I do not ask for unconditional support for Eastern European literature. Our works should not be looked upon as required edifying reading which might be politically useful but not good enough as literature. I would like the Western reader to see his own self, an imaginative extension of his own life, while reading our works. I would like him to feel as our readers do when exposed to good Western art.
The distinction between official and dissident literature requires so many complicated and partisan explanations. How much easier it is to say: good and bad literature. Public opinion, even that which is not printed in our newspapers, can accurately distinguish between these two, and will not be ashamed of a book even it if is published in the author’s own country. Dishonest works will ultimately sink into oblivion; truthful works are preserved by collective memory.
Naturally, we could also define the term dissident in a very general sense. In that case the founding fathers of our culture: Christ, Lao-tze, Buddha, Socrates are dissidents just as much as any great figure in philosophy and literature. None of them was liked by worldly powers; their presence was felt to be uncomfortable, and they were occasionally imprisoned, persecuted, starved. And we might say that this has been happening down to the present day. The most important writers of our century—Kafka, Musil, Joyce, Proust, Thomas Mann—could be considered dissidents in this sense. As I said, we could give the term a broad definition, but why should we—it will only denote the commonplace wisdom that great art is never conformist.
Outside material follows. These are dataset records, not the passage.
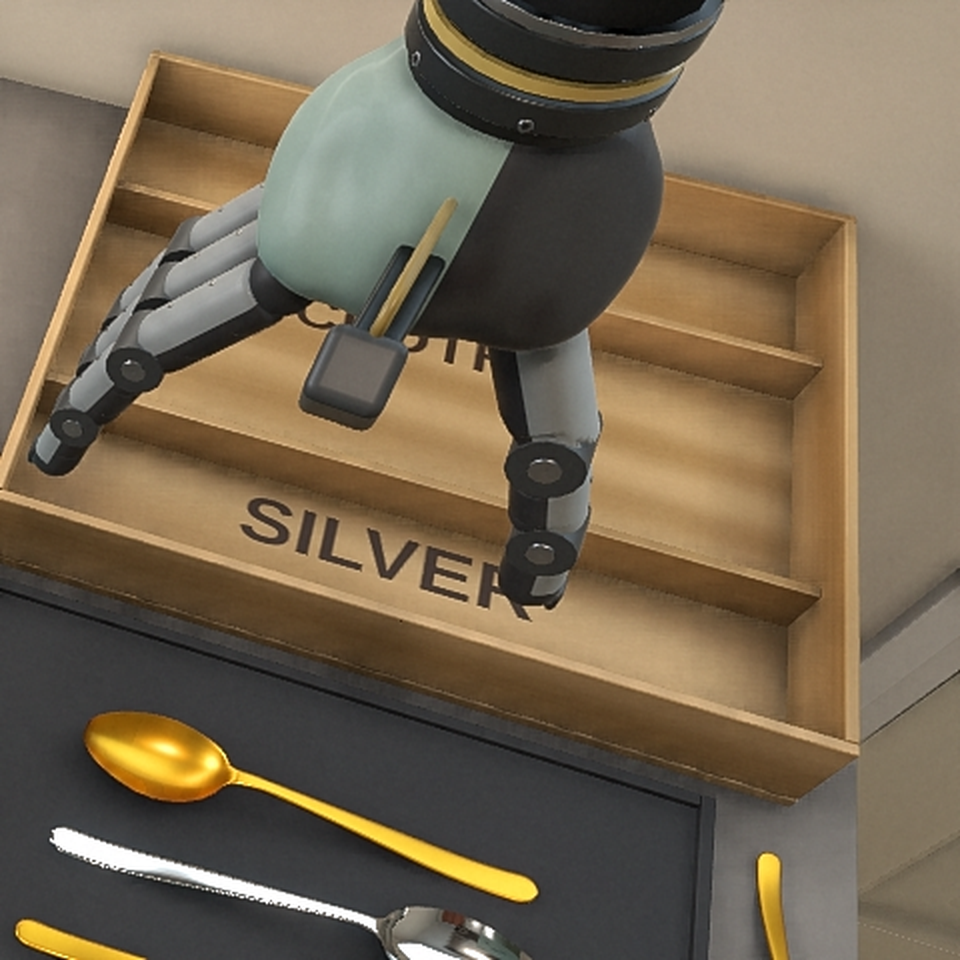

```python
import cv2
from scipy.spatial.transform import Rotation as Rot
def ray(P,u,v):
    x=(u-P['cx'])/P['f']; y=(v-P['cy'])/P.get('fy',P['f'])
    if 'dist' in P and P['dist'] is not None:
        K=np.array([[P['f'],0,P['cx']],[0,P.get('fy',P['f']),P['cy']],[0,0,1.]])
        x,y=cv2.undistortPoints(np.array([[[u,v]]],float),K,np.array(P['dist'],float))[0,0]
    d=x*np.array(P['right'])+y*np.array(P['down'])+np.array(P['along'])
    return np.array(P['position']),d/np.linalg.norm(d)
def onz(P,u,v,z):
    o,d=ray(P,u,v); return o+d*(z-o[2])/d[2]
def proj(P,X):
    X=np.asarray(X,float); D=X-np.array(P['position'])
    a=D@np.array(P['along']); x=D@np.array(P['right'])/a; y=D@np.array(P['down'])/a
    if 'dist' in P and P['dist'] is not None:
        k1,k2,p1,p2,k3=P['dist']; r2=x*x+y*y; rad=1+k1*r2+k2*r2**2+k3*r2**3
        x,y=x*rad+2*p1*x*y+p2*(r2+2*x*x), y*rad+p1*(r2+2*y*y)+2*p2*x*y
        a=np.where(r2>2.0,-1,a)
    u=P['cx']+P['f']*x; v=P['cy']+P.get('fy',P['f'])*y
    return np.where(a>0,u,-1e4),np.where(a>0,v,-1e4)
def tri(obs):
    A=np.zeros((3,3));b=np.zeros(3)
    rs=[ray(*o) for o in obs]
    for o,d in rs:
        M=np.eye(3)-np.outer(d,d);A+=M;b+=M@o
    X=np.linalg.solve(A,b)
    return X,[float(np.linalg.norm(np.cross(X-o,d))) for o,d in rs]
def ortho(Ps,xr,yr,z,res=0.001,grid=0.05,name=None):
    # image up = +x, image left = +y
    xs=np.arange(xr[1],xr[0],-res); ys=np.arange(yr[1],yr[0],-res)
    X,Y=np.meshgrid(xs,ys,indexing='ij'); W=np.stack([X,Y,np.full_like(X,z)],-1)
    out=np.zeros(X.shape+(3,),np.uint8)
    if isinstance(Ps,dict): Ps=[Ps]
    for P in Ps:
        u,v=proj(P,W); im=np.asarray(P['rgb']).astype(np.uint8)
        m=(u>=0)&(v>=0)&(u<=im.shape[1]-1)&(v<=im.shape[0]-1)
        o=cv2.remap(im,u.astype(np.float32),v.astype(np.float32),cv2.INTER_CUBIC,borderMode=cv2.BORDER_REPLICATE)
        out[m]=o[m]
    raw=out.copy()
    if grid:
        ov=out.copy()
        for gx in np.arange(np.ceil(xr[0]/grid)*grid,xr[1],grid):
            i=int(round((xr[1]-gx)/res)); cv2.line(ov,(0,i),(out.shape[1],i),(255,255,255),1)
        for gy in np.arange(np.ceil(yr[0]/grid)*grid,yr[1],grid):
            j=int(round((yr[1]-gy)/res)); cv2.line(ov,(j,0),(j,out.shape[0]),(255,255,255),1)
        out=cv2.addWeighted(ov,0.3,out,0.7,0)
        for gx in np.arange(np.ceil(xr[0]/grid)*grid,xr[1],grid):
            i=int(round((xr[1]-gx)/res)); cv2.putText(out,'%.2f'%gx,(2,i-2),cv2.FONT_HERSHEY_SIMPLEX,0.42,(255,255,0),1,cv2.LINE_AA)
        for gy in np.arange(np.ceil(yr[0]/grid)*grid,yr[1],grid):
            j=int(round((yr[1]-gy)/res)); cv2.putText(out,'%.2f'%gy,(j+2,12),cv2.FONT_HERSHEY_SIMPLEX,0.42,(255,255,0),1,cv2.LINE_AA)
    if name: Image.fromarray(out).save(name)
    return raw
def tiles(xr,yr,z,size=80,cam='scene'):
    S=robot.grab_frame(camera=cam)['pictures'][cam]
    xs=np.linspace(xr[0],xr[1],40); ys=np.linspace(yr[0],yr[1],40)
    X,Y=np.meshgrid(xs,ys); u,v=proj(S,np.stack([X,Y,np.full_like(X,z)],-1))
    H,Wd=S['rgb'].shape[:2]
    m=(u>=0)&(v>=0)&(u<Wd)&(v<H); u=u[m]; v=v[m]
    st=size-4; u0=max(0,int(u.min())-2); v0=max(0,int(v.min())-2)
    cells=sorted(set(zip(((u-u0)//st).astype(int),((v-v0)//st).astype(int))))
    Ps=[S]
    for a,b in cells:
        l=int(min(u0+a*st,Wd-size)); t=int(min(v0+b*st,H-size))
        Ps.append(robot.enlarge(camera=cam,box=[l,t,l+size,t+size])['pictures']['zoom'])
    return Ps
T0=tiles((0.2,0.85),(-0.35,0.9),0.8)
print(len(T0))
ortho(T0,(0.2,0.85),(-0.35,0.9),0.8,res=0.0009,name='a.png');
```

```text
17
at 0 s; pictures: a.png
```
Literature is meditation; journalism is implementation. One can write journalism—but not create real literature—according to the requirements of the age, in favor of someone, against someone. The member of the secret police can be an enemy of the writer, but the writer, no matter how much he may dislike the man’s occupation, cannot be his enemy. On the contrary, he would like to beguile him into using his head and showing human emotion. Literature breaks away from everyone, and is at the same time close to everyone. It takes an oppositionist stance vis-à-vis the whole world and swears allegiance to the most miserable alley cat.
There can be no compromise. The more committed a writer is to serve—or fight against—a state, a party, a group, the greater the likelihood that his writing will drown in melodrama and demagogic rhetoric. The writer who joins militant alliances is a masochist: he is mutilating his own gifts. Literature is always out to protect the concretely human against the mostly violent and stupid formulations about the abstractly human. In this sense, it is public property; one cannot agree or disagree with it—one can only experience it or not experience it, love it or hate it, though it can even captivate those who hate its author and his ideas. Every decent writer is a one-man party and church, which cannot be joined. Literary movements serve propaganda purposes mostly, become extinct quickly, and what remain are a few individual works.
If we haven’t got our own individual world view which is expressible in concrete images we’ve got nothing—and neither Marxism nor any form of anti-Marxism can help us out. And even if we have our own view of things, each of our readers will inevitably misunderstand and reinterpret it. And thank God for that, for it may be the only thing that keeps our works alive.